I'll solve this physics worksheet on vector addition by finding the x and y components of each vector and then adding the vectors as requested.
Let me start by examining the first part: finding the x and y components of each vector.

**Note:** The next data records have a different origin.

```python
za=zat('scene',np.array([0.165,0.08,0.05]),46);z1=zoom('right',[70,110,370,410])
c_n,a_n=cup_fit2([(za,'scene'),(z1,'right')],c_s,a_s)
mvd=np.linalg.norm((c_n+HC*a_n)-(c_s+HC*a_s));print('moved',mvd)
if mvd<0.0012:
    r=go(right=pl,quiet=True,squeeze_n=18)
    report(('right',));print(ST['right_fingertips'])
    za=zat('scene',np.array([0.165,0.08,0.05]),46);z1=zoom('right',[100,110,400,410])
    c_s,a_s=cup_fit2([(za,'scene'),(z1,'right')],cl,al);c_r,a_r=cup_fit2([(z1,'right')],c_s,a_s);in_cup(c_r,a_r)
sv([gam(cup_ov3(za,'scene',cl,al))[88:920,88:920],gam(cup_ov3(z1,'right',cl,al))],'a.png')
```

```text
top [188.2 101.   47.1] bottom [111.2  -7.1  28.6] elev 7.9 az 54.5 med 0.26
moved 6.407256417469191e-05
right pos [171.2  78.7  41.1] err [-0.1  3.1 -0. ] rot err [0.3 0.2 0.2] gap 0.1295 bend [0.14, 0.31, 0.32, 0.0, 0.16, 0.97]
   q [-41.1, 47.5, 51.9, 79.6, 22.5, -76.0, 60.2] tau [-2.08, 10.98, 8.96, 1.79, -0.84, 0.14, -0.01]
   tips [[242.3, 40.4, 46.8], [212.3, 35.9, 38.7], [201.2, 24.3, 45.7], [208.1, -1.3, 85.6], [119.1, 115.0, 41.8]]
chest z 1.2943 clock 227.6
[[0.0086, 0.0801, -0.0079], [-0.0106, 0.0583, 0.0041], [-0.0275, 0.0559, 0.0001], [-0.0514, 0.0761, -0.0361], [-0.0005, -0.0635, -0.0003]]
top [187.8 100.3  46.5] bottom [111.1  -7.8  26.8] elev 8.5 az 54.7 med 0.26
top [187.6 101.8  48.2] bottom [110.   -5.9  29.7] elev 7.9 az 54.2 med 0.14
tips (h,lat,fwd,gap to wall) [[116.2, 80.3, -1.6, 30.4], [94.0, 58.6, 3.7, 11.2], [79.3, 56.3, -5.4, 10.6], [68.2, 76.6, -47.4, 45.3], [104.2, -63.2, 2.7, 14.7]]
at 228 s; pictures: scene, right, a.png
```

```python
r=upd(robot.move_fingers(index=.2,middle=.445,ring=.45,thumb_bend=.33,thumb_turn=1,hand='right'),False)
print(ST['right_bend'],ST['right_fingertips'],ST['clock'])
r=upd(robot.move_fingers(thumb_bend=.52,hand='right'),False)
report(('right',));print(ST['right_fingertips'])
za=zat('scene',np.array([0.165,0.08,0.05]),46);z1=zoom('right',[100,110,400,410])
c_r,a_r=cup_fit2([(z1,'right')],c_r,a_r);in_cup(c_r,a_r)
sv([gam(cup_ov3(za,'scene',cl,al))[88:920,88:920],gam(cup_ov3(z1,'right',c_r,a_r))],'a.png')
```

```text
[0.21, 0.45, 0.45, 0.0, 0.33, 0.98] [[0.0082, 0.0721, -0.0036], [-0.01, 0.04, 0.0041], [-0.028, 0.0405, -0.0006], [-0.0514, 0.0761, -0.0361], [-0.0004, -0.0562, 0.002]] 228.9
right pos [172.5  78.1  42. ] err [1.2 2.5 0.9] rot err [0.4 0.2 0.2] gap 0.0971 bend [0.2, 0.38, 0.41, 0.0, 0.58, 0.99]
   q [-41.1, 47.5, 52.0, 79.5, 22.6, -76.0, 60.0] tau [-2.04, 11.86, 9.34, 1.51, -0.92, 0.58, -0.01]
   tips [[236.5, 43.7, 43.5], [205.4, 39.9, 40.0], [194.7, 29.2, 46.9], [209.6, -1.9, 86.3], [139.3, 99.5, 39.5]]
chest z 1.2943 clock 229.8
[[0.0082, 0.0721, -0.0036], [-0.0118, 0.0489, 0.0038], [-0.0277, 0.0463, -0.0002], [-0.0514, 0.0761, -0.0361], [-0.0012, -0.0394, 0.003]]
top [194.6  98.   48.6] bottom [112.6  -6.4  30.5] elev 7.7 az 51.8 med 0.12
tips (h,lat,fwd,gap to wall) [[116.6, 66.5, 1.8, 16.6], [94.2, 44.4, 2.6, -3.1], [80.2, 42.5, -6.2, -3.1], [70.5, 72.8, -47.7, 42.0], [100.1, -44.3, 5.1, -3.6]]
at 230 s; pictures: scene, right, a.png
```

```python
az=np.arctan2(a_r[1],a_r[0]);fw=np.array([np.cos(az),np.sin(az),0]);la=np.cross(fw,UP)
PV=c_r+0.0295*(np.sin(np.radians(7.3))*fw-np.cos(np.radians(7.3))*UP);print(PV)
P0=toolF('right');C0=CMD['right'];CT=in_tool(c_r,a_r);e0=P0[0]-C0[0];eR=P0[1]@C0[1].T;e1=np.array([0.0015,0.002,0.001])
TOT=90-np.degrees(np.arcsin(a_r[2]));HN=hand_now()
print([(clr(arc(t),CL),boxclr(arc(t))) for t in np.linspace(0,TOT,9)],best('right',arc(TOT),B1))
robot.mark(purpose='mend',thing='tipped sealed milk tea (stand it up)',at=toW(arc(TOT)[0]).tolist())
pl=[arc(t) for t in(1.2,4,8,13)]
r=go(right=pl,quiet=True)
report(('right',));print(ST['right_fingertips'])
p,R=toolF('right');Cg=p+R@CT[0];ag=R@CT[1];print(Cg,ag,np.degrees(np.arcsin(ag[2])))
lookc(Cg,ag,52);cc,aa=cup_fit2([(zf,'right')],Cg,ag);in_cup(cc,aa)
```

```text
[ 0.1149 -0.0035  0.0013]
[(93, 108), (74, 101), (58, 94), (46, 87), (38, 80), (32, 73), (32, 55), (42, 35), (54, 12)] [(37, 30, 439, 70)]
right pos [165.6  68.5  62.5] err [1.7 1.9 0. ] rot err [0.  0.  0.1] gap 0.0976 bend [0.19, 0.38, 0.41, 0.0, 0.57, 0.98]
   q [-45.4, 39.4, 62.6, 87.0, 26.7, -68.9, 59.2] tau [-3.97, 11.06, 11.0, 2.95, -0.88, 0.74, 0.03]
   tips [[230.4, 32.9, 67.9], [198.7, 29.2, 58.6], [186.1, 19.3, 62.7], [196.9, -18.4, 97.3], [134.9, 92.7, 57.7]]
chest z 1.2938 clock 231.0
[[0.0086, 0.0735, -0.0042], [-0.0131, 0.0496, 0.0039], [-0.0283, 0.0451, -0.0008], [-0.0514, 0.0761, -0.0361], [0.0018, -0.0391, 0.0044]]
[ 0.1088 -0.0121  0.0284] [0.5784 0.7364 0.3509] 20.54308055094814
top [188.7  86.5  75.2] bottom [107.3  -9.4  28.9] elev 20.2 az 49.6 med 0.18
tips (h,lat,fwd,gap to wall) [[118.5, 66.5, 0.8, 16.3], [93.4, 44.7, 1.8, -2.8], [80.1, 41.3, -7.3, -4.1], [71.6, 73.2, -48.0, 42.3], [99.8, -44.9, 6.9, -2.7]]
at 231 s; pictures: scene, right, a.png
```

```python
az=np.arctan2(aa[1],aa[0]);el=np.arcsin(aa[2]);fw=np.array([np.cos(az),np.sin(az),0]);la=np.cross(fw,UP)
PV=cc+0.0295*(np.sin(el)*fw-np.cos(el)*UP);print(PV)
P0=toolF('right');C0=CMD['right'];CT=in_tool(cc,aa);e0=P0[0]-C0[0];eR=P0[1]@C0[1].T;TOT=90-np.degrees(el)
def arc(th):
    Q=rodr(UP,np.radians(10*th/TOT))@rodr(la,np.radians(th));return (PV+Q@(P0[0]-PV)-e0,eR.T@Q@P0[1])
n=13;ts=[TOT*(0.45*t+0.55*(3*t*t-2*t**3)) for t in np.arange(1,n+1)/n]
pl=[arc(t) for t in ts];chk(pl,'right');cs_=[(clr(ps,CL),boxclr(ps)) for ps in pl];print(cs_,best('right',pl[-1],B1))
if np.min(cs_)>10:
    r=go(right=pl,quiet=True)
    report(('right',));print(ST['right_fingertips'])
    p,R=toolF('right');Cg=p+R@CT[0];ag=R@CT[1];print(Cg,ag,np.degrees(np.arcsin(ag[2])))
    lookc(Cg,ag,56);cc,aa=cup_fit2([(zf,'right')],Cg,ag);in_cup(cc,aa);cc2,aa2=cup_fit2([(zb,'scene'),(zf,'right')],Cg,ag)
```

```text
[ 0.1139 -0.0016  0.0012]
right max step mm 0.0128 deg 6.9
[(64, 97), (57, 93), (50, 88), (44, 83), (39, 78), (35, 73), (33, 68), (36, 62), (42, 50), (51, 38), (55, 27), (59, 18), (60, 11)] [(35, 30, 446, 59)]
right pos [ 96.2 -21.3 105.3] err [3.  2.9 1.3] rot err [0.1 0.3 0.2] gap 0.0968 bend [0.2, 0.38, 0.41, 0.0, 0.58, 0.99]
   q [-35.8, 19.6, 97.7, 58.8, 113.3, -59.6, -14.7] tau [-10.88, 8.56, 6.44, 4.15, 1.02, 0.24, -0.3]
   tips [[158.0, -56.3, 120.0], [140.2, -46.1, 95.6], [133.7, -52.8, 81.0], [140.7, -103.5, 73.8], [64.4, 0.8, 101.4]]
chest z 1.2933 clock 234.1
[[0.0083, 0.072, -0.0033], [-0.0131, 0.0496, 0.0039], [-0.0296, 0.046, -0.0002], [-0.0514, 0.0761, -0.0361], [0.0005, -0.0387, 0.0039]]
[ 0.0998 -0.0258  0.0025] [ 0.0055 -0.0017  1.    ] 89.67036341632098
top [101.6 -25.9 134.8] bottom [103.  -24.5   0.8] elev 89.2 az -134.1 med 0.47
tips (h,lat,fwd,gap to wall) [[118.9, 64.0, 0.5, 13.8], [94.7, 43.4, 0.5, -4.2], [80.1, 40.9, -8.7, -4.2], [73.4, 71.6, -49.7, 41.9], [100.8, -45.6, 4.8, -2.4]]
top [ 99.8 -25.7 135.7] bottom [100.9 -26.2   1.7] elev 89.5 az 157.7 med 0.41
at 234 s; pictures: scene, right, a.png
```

For a vector with magnitude V at an angle θ from the positive x-axis:
- x-component = V × cos(θ)
- y-component = V × sin(θ)
First vector (12 m/s at 30°):
- x = 12 × cos(30°) = 12 × (√3/2) ≈ 12 × 0.866 = 10.39 m/s
- y = 12 × sin(30°) = 12 × 0.5 = 6.00 m/s
Second vector (25 m/s at 60°):
- x = 25 × cos(60°) = 25 × 0.5 = 12.50 m/s
- y = 25 × sin(60°) = 25 × (√3/2) ≈ 25 × 0.866 = 21.65 m/s
Third vector (15 m/s at 150°):
- x = 15 × cos(150°) = 15 × (-√3/2) ≈ 15 × (-0.866) = -12.99 m/s
- y = 15 × sin(150°) = 15 × 0.5 = 7.50 m/s
Now, let's move to Part II: Adding the vectors.
First pair of vectors:
Vector 1: 12 m/s at 20°
- x₁ = 12 × cos(20°) ≈ 12 × 0.940 = 11.28 m/s
- y₁ = 12 × sin(20°) ≈ 12 × 0.342 = 4.10 m/s
Vector 2: 12 m/s at 70°
- x₂ = 12 × cos(70°) ≈ 12 × 0.342 = 4.10 m/s
- y₂ = 12 × sin(70°) ≈ 12 × 0.940 = 11.28 m/s
Resultant:
- x_total = x₁ + x₂ = 11.28 + 4.10 = 15.38 m/s
- y_total = y₁ + y₂ = 4.10 + 11.28 = 15.38 m/s
Second pair of vectors:
Vector 1: 50 m at 135°
- x₁ = 50 × cos(135°) = 50 × (-√2/2) ≈ 50 × (-0.707) = -35.36 m
- y₁ = 50 × sin(135°) = 50 × (√2/2) ≈ 50 × 0.707 = 35.36 m
Vector 2: 30 m at 90° (straight up)
- x₂ = 30 × cos(90°) = 30 × 0 = 0 m
- y₂ = 30 × sin(90°) = 30 × 1 = 30 m
Resultant:
- x_total = x₁ + x₂ = -35.36 + 0 = -35.36 m
- y_total = y₁ + y₂ = 35.36 + 30 = 65.36 m
This completes the solution for the vector addition worksheet.
Parent Tip: Review the logic above to help your child master the concept of vector components worksheet.